TEC: Where do you think the BPM market is headed in the future? Certainly, case management/customer experience have been one direction for some time (including co-browsing, social, and predictive analytics) capabilities, can you think of other scenarios?
AvW: To be honest, I don’t think about where the BPM market is going, but rather what we’ve learned from it. I think there are certainly disciplines that are good to learn from in that space and I think it’s important to mix it with our own unique take on building business apps that let people run their company their way.
Van Wyk, who currently lives with his family in Seattle, Washington, offers the following two main philosophies on leadership as his parting comment:
  1. Find good allies that will go to battle with you. As they say, great employees build great companies. There must be no place for anyone to hide in your company. It is all about outcomes and the added value the employees deliver to customers. Everyone should buy into the vision. And, picking the people you work with should be based on that mantra.

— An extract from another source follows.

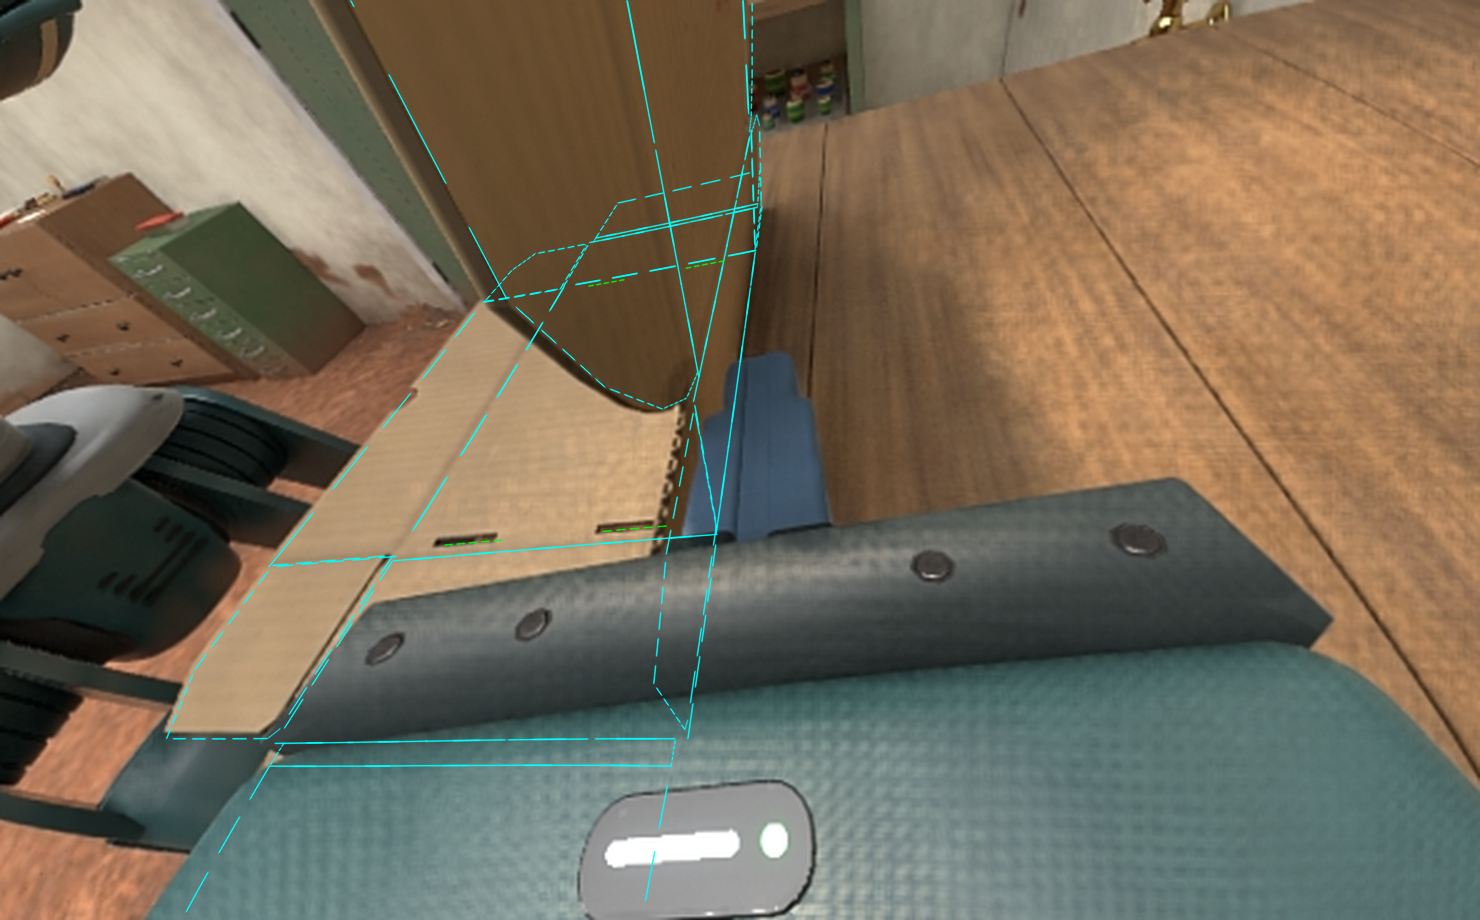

  2. Focus on your customer success, but also on partner success. If you build an ecosystem, you have to focus on partner success also. If you just do those two things, the rest of it creates the natural momentum to drive success.
Coincidence or not, competitor Pegasystems and its founder and CEO Alan Trefler have failed three times (once almost fatally), but they seem to have hit the jackpot in the fourth attempt. Van Wyk does not see similarities with his trajectory, as he believes that K2’s business approach has been fundamentally different, but the coincidence is nonetheless striking.